☆弟橘姫のおはなし☆
むか~し昔。弟橘媛(おとたちばなひめ)という方がおられた。
倭建命(やまとたけるのみこと)の最愛のお后さまだったお方じゃの。
美濃国の造(みやつこ)の娘に兄媛(えひめ)と弟媛(おとひめ)という方がいらっしゃるが、あの弟媛とは別人じゃ。
あのお二人は、もともと景行天皇に献上された乙女たちであった。
それを倭建命の兄君であった大碓命(おおうすのみこと)が惚れ込んで、横取りしたのであるよ。
天照大御神の御杖代(みつえしろ)、倭姫の巡幸に随行なされた方じゃった。
忍山宿禰のお住まいがあったところが、今の忍山神社。
弟橘媛は、ここでお生まれになった巫女姫さまなのじゃ。
倭建命の東国遠征に同行し、走水(はしりみず)の海で、
荒れ狂う浪の神を鎮めるため、海にお入りになったシーンは有名だのう。
さねさし 相武の小野に 燃ゆる火の 火中に立ちて 問ひし君はも。
*ざっくり訳:相模の小野で、炎に包まれたとき。

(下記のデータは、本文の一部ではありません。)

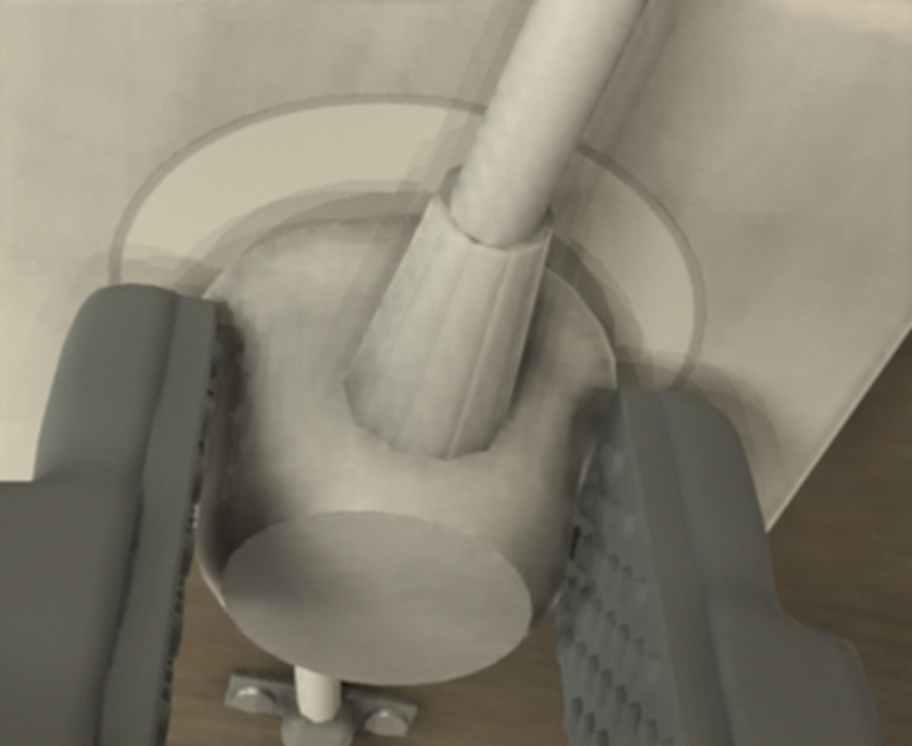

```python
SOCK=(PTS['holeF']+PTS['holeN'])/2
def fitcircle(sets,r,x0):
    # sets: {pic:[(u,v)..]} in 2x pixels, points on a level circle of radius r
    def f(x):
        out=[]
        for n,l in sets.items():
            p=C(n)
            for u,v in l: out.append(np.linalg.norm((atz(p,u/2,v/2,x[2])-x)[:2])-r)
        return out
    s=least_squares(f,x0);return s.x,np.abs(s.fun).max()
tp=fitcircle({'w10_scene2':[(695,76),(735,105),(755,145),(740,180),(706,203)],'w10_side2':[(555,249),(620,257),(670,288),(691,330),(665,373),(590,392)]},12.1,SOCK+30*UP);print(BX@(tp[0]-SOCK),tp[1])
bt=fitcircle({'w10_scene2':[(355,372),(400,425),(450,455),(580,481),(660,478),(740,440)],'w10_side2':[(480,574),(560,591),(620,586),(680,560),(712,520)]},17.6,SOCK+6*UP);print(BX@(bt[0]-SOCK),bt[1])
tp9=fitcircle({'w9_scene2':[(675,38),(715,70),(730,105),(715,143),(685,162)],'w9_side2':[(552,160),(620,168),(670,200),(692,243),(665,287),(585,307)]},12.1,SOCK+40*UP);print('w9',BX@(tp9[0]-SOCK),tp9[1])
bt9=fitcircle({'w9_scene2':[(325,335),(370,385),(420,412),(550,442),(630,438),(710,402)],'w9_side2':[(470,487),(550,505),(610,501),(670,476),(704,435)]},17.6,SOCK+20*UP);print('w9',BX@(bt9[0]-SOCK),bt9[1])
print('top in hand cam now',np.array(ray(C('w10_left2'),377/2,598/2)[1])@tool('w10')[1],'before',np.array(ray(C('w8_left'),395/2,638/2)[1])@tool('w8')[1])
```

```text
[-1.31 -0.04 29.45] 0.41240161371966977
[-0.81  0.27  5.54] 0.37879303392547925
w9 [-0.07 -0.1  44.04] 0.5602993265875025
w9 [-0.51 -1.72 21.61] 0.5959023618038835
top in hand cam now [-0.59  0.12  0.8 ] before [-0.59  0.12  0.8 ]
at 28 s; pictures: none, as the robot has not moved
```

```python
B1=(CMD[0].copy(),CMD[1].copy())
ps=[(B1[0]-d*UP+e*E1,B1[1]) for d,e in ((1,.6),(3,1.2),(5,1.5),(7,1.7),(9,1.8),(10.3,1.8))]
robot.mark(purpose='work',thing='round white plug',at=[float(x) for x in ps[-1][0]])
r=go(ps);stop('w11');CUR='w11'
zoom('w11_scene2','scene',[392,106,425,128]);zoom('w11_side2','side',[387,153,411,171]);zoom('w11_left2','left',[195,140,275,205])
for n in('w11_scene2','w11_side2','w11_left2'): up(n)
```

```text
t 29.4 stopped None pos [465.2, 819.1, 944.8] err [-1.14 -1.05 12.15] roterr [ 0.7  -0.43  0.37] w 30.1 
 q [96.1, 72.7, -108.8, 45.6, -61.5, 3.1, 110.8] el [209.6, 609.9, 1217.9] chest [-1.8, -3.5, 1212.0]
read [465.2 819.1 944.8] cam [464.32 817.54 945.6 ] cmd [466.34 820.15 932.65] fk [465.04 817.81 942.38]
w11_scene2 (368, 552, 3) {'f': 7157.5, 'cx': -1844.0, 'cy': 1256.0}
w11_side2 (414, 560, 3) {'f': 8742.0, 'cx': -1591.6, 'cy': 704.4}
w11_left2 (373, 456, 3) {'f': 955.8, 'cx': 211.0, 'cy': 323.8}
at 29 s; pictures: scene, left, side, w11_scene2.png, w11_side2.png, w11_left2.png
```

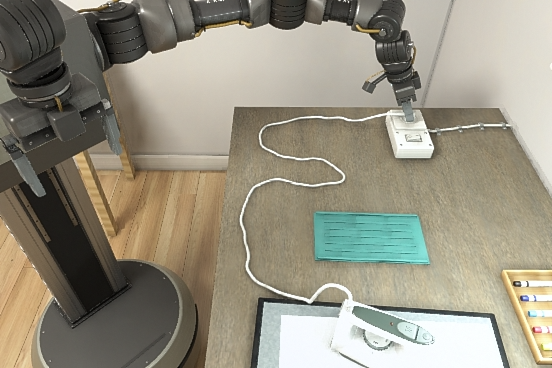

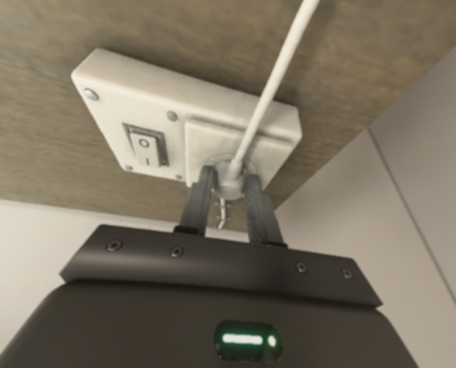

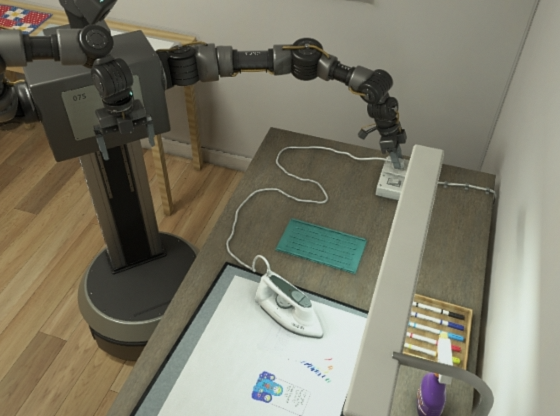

あなたは燃えさかる火の中で私の名を呼んでくださいましたね。無事でいるかどうか、と。
海は凪ぎ、倭建命は、無事岸辺にたどり着いた。
しかし、長らくその場を離れることができなかったという。
*君(きみ)去らず伝説。
七日の後、倭建命のもとに弟橘媛の櫛が流れ着いたそうな。
櫛とは巫女が髪に挿すものであるよ。
媛の魂が愛しい人のもとに帰ってきたのであろうかなあ。
☆☆☆
というわけで、忍山神社へお参りに行ってきました。
境内への入り口は二つあります。
【南側にある鳥居】
【東側、新しい道路側にある鳥居】
小さいけれど、お掃除が行き届いてとても心地よいところです。
お参りするのは久しぶり。
以前、書籍を奉納しに参ったのですが、
優しい女性の宮司さん(だと思うのですが)は覚えていて下さいました。
ここには、遠方からもお参りにいらっしゃるそうです。
元伊勢を巡りながら、舞を奉納していらっしゃる舞人。
これから弟橘媛が登場する劇の公演をなさるという役者さん。
倭建命の足跡をたどって句を詠んでおられる俳人。
「みなさま、ご苦労なさって。本当にご立派」
お参りを終えて、宮司さんのお話をうかがっていたら、
ぽろぽろ涙がこぼれてきました。
自分がやらなきゃいけないこと。
したいことが分からなくなって。
毎日なにやってんだろうな、と思ったり。
とにかく、進む方角を見失っているような気する昨今。
励ましをいただきました。
そっとおみくじを引きましたら、
『末吉』。
悪くないです。
失物:努力して探せ。
神さま、よいオチをありがとうございます。
ご祭神、26柱。
きっと、みなさまの導きの神もいらっしゃると思います。
もしよろしければ、ぜひ一度お参りを。